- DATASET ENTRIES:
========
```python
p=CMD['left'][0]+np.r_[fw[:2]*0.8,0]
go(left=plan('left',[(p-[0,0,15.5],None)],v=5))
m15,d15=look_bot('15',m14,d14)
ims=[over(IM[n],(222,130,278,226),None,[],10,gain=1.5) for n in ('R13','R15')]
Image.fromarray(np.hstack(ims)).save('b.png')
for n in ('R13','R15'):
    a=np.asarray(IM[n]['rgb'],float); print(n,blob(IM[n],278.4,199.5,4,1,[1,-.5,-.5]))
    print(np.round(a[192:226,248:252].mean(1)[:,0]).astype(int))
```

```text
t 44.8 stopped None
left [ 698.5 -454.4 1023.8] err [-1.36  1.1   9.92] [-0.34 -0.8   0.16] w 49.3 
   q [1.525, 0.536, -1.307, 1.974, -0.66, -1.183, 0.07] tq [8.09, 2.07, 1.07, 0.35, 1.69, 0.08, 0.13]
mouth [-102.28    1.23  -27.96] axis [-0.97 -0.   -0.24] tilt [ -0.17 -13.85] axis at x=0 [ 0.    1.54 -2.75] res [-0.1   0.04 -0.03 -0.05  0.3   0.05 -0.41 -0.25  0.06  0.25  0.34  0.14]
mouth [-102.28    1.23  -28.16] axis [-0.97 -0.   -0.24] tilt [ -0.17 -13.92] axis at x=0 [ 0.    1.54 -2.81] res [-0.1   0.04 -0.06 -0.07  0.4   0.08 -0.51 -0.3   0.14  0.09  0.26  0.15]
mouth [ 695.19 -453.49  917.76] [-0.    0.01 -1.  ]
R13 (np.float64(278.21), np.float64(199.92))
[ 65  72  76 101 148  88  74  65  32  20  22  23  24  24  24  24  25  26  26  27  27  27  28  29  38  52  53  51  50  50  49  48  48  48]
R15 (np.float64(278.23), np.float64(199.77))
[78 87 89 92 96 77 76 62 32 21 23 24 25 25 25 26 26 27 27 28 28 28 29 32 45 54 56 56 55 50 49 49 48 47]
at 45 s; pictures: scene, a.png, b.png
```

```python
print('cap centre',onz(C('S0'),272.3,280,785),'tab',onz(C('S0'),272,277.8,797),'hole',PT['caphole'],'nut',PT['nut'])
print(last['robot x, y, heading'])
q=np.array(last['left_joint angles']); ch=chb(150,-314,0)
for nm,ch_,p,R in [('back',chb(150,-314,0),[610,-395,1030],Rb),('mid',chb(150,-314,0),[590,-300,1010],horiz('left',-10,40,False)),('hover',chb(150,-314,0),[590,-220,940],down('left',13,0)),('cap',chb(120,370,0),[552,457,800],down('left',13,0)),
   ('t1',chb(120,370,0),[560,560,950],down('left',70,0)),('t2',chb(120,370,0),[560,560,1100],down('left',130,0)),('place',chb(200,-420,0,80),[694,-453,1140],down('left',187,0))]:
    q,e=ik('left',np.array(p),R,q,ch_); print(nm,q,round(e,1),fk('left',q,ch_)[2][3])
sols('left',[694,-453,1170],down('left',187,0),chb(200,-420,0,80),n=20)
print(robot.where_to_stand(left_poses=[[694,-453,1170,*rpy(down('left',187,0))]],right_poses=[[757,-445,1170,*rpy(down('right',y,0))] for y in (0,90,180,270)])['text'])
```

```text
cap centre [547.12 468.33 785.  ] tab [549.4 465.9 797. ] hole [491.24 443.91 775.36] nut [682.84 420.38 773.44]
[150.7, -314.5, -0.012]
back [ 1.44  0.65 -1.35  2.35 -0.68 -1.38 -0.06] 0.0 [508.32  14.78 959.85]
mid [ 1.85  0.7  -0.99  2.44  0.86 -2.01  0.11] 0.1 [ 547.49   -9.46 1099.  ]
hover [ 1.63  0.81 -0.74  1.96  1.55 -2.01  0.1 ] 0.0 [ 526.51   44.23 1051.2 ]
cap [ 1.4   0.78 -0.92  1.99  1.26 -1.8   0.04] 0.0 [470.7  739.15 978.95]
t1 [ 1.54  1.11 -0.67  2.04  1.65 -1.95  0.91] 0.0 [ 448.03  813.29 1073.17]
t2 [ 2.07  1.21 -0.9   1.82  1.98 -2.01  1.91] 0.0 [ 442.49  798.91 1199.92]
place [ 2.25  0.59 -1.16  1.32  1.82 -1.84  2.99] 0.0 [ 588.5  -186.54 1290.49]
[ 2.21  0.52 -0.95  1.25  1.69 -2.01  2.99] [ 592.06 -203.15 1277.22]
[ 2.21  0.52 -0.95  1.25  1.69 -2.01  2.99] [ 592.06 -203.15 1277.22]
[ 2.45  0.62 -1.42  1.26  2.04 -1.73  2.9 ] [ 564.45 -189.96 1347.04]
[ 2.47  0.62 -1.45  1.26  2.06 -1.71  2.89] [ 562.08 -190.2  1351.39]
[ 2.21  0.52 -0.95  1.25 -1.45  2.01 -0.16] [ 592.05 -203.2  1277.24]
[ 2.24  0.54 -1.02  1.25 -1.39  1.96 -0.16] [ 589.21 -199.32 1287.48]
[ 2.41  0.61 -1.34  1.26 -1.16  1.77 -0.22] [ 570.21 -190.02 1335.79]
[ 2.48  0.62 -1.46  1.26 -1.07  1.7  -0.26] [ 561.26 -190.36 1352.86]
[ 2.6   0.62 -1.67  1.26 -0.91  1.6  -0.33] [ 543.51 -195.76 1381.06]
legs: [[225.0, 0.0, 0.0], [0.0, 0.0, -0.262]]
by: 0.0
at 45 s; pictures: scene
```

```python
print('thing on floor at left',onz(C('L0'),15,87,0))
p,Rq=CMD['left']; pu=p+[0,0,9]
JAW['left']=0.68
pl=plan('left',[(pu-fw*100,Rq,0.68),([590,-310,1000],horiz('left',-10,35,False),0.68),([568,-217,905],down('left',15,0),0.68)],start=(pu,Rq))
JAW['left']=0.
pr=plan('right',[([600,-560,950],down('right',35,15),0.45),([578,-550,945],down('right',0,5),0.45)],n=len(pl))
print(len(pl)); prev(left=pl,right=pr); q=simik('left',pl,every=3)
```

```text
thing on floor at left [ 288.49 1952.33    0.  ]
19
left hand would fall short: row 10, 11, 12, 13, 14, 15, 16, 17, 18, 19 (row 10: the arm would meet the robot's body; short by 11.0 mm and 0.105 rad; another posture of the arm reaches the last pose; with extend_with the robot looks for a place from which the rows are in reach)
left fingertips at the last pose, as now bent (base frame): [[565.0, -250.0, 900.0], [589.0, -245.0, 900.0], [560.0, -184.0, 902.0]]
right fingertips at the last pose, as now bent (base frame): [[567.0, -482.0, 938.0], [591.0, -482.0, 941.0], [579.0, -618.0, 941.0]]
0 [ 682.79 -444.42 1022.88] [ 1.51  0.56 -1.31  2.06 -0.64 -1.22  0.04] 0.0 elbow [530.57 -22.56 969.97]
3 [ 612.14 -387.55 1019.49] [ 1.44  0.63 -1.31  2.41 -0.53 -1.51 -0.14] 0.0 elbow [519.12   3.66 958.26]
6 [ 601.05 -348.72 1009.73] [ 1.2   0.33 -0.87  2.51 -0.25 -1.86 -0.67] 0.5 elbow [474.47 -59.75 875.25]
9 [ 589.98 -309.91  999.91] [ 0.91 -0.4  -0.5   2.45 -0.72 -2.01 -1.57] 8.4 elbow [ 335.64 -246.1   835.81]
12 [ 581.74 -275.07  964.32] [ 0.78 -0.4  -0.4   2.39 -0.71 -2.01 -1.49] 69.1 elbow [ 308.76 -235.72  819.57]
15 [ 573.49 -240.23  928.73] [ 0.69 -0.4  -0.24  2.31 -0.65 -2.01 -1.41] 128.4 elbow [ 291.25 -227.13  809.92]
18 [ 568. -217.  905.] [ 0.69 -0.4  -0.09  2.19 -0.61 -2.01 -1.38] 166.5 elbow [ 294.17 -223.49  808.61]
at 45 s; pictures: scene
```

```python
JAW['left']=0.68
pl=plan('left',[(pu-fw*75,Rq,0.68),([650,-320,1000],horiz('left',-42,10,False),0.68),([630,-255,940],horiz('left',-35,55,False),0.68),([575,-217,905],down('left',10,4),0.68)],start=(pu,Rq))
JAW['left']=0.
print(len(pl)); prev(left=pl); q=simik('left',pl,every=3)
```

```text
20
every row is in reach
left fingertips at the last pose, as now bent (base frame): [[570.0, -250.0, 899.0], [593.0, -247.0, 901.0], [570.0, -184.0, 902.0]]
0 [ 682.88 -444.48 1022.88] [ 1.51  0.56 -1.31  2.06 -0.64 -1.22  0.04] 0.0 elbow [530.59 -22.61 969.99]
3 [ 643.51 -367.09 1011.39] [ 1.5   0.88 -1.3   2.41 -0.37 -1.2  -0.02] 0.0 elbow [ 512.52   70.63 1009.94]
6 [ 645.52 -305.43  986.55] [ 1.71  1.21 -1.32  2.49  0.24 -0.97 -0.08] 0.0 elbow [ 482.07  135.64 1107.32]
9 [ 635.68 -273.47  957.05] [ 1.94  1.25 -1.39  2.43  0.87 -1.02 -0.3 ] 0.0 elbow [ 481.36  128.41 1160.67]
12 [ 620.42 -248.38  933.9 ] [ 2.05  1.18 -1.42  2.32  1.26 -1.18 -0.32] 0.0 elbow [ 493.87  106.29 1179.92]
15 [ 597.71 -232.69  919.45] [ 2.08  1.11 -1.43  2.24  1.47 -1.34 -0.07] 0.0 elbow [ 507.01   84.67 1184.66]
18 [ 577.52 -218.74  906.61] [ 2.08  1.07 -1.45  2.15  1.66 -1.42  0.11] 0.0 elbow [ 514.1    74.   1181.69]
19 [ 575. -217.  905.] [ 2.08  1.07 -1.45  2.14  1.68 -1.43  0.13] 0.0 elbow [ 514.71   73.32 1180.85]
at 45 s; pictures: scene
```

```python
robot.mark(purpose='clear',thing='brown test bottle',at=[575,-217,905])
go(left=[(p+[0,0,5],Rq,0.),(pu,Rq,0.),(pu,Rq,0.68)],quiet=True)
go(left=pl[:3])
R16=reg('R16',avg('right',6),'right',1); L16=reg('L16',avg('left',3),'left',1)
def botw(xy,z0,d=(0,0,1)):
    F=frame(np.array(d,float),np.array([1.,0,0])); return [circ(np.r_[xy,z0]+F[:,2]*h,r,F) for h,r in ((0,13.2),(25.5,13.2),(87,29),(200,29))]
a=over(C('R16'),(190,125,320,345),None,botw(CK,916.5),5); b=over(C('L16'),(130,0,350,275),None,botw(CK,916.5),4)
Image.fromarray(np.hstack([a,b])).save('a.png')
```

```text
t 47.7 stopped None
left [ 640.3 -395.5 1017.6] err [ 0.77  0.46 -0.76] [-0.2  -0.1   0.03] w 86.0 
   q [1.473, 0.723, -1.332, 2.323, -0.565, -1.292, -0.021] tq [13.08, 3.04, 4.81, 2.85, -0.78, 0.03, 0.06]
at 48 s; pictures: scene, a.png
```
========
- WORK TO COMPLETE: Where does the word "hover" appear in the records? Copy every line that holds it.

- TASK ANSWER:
for nm,ch_,p,R in [('back',chb(150,-314,0),[610,-395,1030],Rb),('mid',chb(150,-314,0),[590,-300,1010],horiz('left',-10,40,False)),('hover',chb(150,-314,0),[590,-220,940],down('left',13,0)),('cap',chb(120,370,0),[552,457,800],down('left',13,0)),
hover [ 1.63  0.81 -0.74  1.96  1.55 -2.01  0.1 ] 0.0 [ 526.51   44.23 1051.2 ]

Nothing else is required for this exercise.